Her eyebrows went up. He was glad to see she didn’t pluck them. “On your application—”
“You don’t have to be a politician to be in politics. Behind the scenes is good enough for me. Public office doesn’t interest me so much as the process of putting someone there. Isn’t Lee a little young for you?”
“You’ve got a lot to learn about diplomacy if politics is what you want,” she said after a moment. “But let’s see if we can put your mechanical aptitude to work. How are you on pretext and subterfuge?”
He hesitated. “I’ve been dating since I was twelve.”

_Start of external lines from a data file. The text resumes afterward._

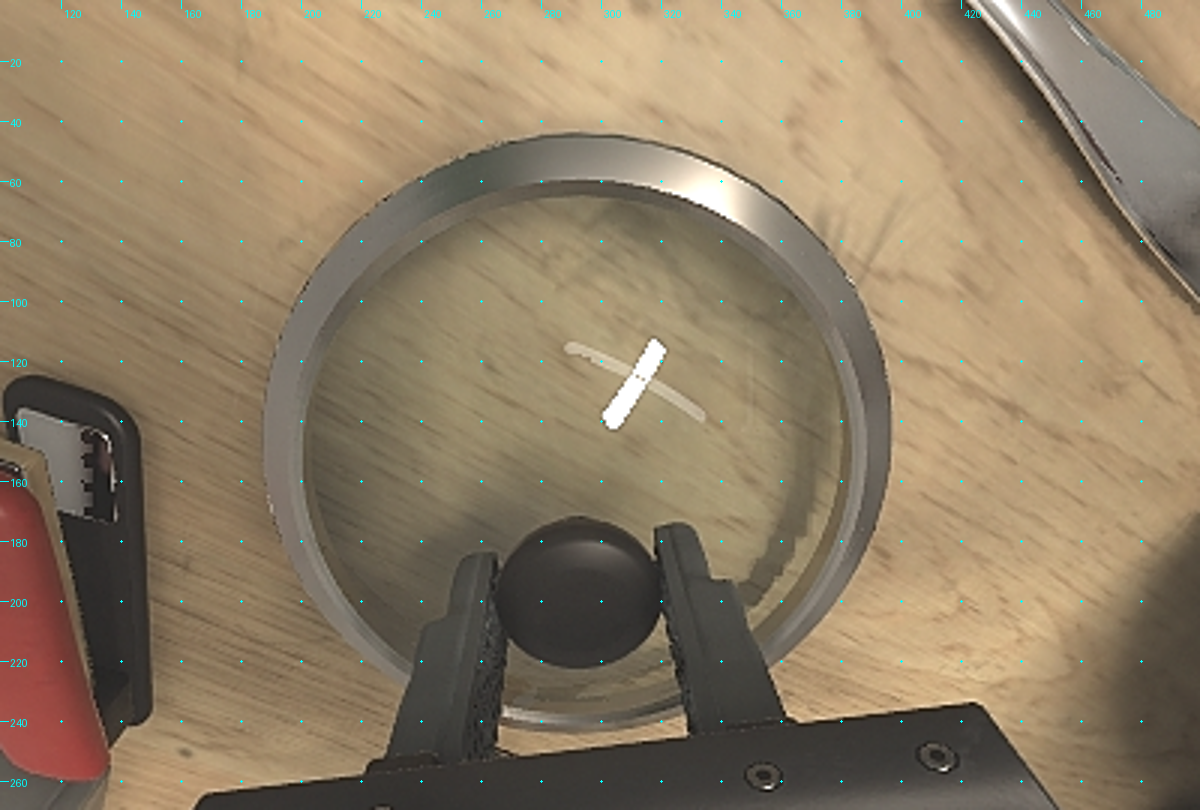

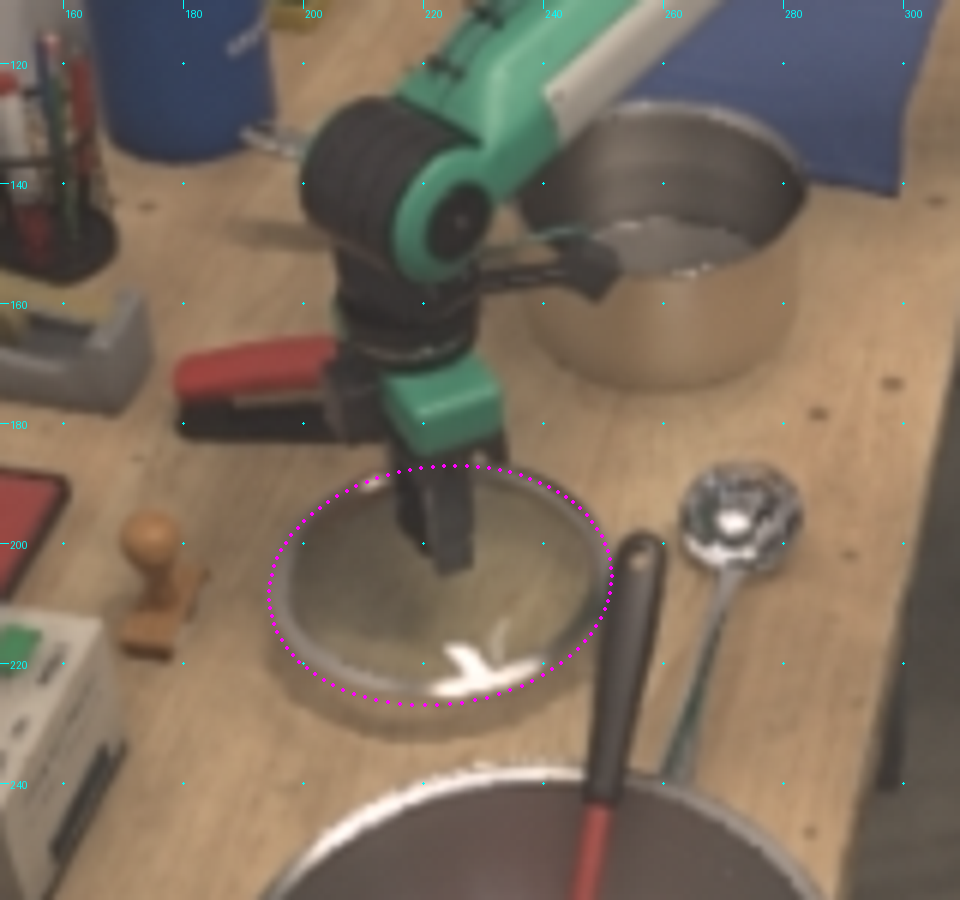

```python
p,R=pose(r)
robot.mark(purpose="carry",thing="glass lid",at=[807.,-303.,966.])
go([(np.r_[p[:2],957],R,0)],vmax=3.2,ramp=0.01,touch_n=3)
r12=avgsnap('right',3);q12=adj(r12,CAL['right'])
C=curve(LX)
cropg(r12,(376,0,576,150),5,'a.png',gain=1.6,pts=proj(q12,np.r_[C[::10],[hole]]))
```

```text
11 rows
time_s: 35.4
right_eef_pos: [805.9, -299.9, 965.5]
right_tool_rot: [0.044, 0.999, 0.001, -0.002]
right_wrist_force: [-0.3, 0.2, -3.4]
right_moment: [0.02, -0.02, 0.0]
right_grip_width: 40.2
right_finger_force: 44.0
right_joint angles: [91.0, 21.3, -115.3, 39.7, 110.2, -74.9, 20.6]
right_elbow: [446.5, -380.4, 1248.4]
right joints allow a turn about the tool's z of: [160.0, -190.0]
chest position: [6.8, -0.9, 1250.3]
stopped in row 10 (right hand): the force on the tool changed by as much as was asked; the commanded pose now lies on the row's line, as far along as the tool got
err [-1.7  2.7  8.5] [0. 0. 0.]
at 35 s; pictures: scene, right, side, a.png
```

“It’s a start. This is a listing of towing services in the metropolitan area.” She opened a drawer and handed him a sheaf neatly razored from the Yellow Pages. “Find out how many GM cars have been towed in for safety-related repairs over the past twenty-four months. Get the nature of the repairs. Concentrate on models made after nineteen sixty-three. Use whatever story you want, only don’t represent yourself as a police officer. That’s illegal.”
“Shouldn’t I be calling the dealerships? Those are warranty jobs.”
“The dealerships are on to us. When the towing services catch on we’ll have to go someplace else, maybe newspaper files. Wendell was getting his information directly from the General Motors Building in the beginning, when he was writing
Hell on Wheels
and nobody knew him from Hubert Humphrey. Now they call security when he walks past on the other side of Grand.”
“Wendell, is it?”
She colored a little. He liked women who blushed. “We’re very informal here, Rick. In lieu of salaries we get to call the boss by his first name. You’ll find a telephone in the next room.” She tilted her head toward the door in back.
“Why GM?” he asked. “Ford and Chrysler use the same standards.”
“‘Cut off the head and the arms wither.’ Wendell says it so often he ought to have a sampler made for the wall of his office.”
“You do needlepoint?”
A muscle worked in her jaw. She jerked a thumb over her shoulder. “In there.”
He kicked himself all the way through the door. He was out of practice, letting his opinions show when he was supposed to be Silly Putty for the molding. He’d lost Enid Kohler for the time being.
The room had been a parlor, and Edwardian touches remained in the floral wallpaper and a bow-window looking out on a bird feeder in the yard. The card-table and kitchen-chair furnishings were strictly Johnsonian.